Beduinos (Siria). "Estoy en la tienda de unos nómadas beduinos, año 2005, en el desierto sirio, cerca de Palmira. Mi llegada fue un acontecimiento; las jóvenes -poco acostumbradas a ver europeas- me pedían perfume, barra de labios o colorete. Nos comunicamos por gestos." ©El Mundo
Beduinos (Siria). «Estoy en la tienda de unos nómadas beduinos, en el desierto sirio, cerca de Palmira. Mi llegada fue un acontecimiento; las jóvenes -poco acostumbradas a ver europeas- me pedían perfume, barra de labios o colorete. Nos comunicamos por gestos.» ©El Mundo

Hace más de 20 años Cristina Morató inició un gran «viaje» para conocer a aquellos zulúes, masais, pigmeos y demás etnias que, siendo niña, descubrió en un libro de su padre. Esta fascinación, unida a su espíritu aventurero, le ha llevado a recorrer el mundo en busca de esos pueblos «primitivos». La reportera y escritora  relata en este artículo sus experiencias y da testimonio de la lucha de estas comunidades por mantener su identidad frente a la invasión del mundo «civilizado».

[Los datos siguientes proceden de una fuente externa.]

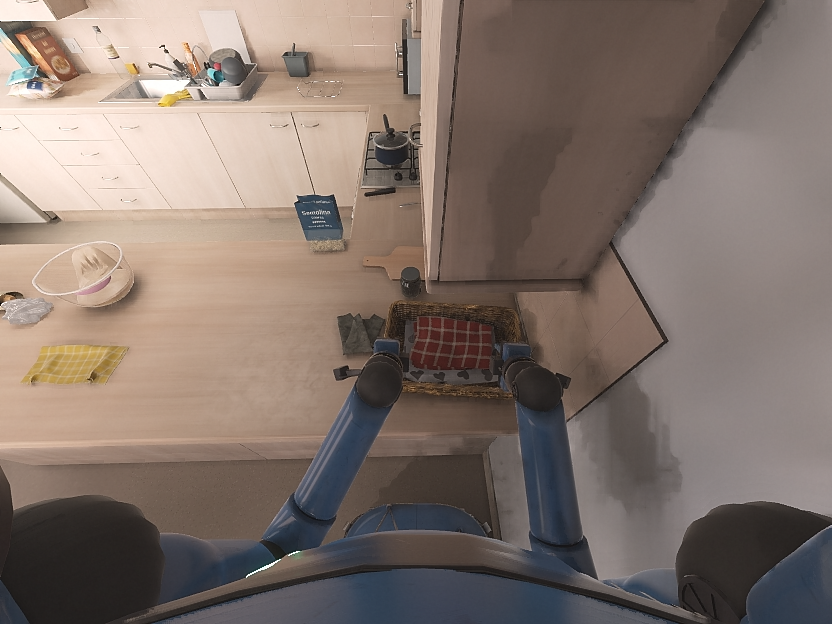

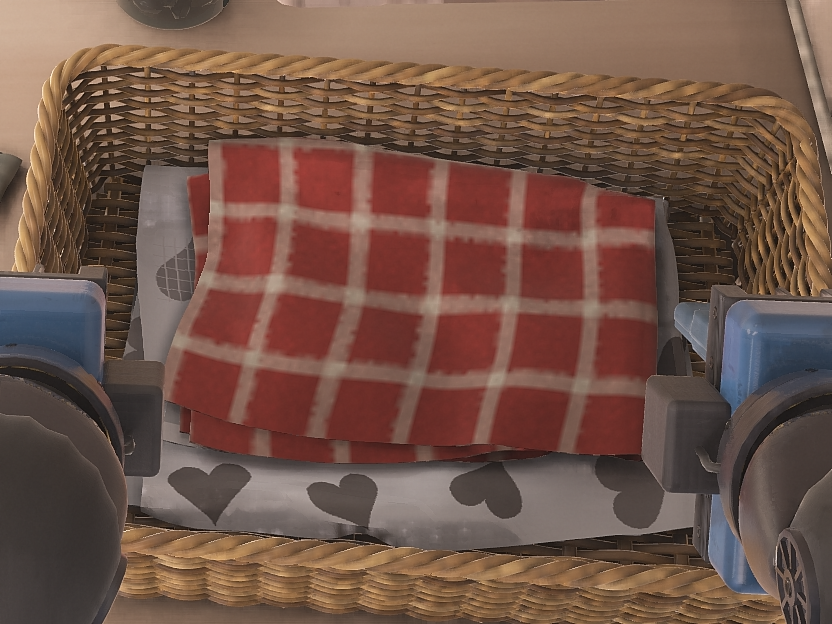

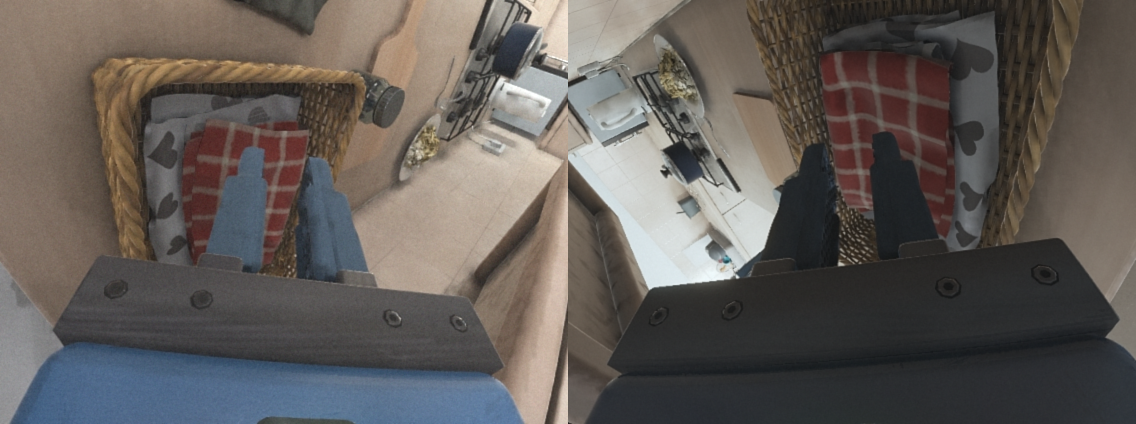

Mi interés por la vida y las costumbres de los pueblos mal llamados primitivos se remonta a mi niñez. Recuerdo que en la biblioteca de mi padre había un grueso volumen de tapa de piel dura y letras doradas titulado Las razas humanas. En su interior aparecían los retratos de nativos originarios de África, América y Oceanía. Eran magníficas fotografías en blanco y negro de hombres y mujeres que posaban algunos desnudos con sus lanzas y escudos de guerra, otros con sus elaborados trajes ceremoniales que les identificaban como miembros de su tribu. Tanto los aguerridos zulúes, como los esbeltos masais o los pigmeos de las selvas africanas eran tachados sin distinción de «pueblos fieros, peligrosos y salvajes».

A mis ojos, estos hombres que llevaban una vida nómada y salvaje en lugares remotos e inhóspitos y que cubrían sus cuerpos con brillantes telas, pieles o tatuajes, lejos de parecerme bárbaros, me resultaban fascinantes. El libro, publicado en 1920 y que todavía conservo como una reliquia, reflejaba en sus textos racistas y llenos de errores cómo el mundo occidental veía a todo ser humano que no fuera de piel blanca y perteneciente a un país civilizado.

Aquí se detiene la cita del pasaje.